Dicen que si hay una situación que el ser humano no puede soportar es la de rechazo

Se viene apelando a unos sentimientos de patria que no reconozco en mi catálogo sentimental, es decir, no experimento tan vehemente intensidad, no necesito distinguir mi nación de otras ni mantenerla en estado puro, no contaminada. Más bien trato de mantener distancia de la exaltación patriótica por cuanto la exhibición de banderas me hace pensar siempre en aquellos que se quedan fuera de los colores que se agitan. Pero tengo un corazón, por supuesto que lo tengo, un corazón que no late sólo a ritmo de racionalidad, que se encoge ante la demostración unánime de pasiones colectivas y que se resiente ante el rechazo. Dicen que si hay una situación que el ser humano no puede soportar es la de rechazo.

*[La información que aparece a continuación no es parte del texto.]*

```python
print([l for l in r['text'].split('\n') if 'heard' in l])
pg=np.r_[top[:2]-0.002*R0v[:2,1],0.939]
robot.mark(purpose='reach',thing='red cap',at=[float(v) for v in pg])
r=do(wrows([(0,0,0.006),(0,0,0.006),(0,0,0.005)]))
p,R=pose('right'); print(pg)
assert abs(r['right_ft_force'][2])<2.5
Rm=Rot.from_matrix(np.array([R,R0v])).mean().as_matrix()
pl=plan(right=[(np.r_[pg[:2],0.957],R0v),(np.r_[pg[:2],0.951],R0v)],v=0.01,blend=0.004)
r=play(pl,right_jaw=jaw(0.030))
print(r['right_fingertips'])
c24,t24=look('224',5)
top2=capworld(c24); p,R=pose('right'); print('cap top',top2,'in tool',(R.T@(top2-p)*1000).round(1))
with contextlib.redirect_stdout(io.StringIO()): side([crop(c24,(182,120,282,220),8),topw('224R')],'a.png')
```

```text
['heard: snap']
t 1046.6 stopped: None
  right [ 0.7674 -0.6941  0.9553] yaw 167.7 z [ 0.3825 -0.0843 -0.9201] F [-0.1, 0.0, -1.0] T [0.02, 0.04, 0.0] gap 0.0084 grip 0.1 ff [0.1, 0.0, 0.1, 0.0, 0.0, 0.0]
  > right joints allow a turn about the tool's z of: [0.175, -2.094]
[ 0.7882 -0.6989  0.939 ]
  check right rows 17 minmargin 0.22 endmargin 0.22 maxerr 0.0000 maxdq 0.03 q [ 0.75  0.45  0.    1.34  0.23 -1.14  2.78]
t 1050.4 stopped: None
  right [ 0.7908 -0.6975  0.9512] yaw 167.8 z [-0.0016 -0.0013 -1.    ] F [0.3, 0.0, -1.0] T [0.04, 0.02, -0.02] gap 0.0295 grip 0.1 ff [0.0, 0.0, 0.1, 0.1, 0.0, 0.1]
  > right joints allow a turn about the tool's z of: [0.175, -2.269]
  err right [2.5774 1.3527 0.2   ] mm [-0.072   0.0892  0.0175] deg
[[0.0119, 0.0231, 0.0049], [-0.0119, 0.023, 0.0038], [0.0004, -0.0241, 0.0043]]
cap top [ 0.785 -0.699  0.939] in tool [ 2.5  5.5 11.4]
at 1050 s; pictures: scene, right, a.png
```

En toda la retórica sentimental en torno al asunto catalán se ha teorizado ampliamente sobre el cariño que debíamos demostrarle a Cataluña, o sobre la falta de cariño que los catalanes experimentaban. A mí siempre me ha parecido un argumento similar al que se emplea con un adolescente: si se comporta de manera esquiva es porque quiere que le queramos más. Pero, por una vez, sobre todo llegados a este extremo, deberíamos poder mostrar, aquellos que no somos catalanes pero tampoco seguidores de un españolismo reaccionario, deberíamos, repito, desnudar nuestro corazón: ¡también lo tenemos en el lado correcto! Ese corazón que, al escuchar de pronto a un amigo catalán que desea la independencia, se queda acongojado. Puede que tal vez ese amigo, acostumbrado a creer que cualquiera que contradiga sus aspiraciones es un reaccionario, no caiga en la cuenta de una razón que aun siendo esencial se le escapa, y es que defendiendo una frontera no se van a quebrar sólo los lazos políticos en abstracto. Hay algo más real en todo esto. Lo esencial aquí, además de las consecuencias económicas para las dos partes, es que lo que se podrían perder son las amistades. Y eso, ¿a nadie le importa?